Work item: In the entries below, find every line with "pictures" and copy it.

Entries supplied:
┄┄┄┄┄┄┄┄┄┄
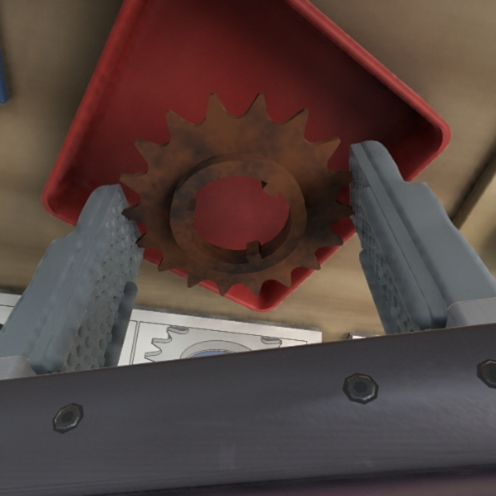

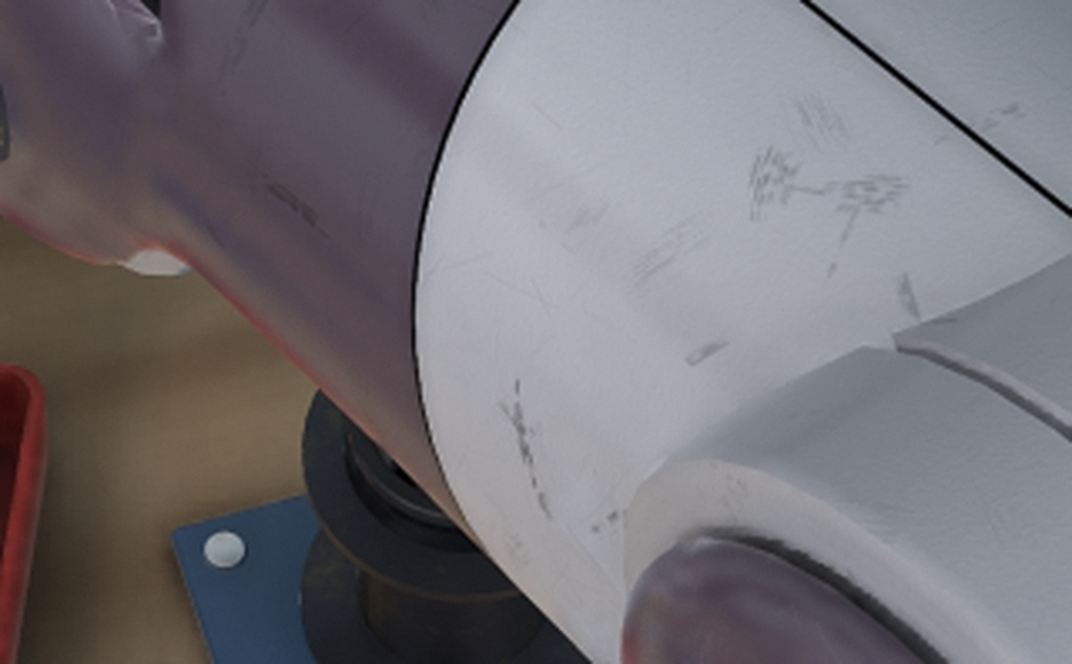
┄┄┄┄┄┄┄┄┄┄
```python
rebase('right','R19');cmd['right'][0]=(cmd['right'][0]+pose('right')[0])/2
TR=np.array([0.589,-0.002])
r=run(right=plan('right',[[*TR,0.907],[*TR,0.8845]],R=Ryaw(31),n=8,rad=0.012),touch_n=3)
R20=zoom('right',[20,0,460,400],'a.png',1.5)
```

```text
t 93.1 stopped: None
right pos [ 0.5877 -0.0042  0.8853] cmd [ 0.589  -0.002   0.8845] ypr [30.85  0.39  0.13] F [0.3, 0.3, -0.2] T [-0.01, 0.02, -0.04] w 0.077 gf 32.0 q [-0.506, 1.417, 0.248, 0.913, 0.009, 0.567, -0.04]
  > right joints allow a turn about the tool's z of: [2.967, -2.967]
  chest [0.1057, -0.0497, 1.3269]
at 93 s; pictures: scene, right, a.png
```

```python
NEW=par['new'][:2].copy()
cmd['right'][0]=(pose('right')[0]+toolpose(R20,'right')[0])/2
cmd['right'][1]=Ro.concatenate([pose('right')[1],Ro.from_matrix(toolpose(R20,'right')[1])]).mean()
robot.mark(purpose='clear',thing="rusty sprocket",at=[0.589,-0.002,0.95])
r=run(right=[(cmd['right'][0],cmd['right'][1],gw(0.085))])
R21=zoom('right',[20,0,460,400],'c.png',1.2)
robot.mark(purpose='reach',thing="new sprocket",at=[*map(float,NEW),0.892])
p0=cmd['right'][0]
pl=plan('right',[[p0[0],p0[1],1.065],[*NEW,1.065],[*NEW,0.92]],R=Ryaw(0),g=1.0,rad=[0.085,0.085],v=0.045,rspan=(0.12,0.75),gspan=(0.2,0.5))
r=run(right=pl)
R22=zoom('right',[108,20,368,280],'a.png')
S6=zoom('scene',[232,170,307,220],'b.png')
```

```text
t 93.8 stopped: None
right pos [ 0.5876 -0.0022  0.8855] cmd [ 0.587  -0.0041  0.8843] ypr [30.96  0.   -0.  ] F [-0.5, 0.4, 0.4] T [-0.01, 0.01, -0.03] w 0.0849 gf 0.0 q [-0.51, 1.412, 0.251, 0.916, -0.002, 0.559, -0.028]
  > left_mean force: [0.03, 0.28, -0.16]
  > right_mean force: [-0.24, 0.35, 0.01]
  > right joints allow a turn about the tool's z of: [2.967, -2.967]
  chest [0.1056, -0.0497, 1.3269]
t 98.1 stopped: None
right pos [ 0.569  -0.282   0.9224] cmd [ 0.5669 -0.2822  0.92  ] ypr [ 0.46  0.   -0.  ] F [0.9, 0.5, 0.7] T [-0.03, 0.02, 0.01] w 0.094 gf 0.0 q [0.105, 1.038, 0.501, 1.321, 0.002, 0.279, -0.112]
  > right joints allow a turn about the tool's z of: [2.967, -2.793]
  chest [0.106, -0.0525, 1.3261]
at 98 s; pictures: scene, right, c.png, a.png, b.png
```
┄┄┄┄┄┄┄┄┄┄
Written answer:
at 93 s; pictures: scene, right, a.png
at 98 s; pictures: scene, right, c.png, a.png, b.png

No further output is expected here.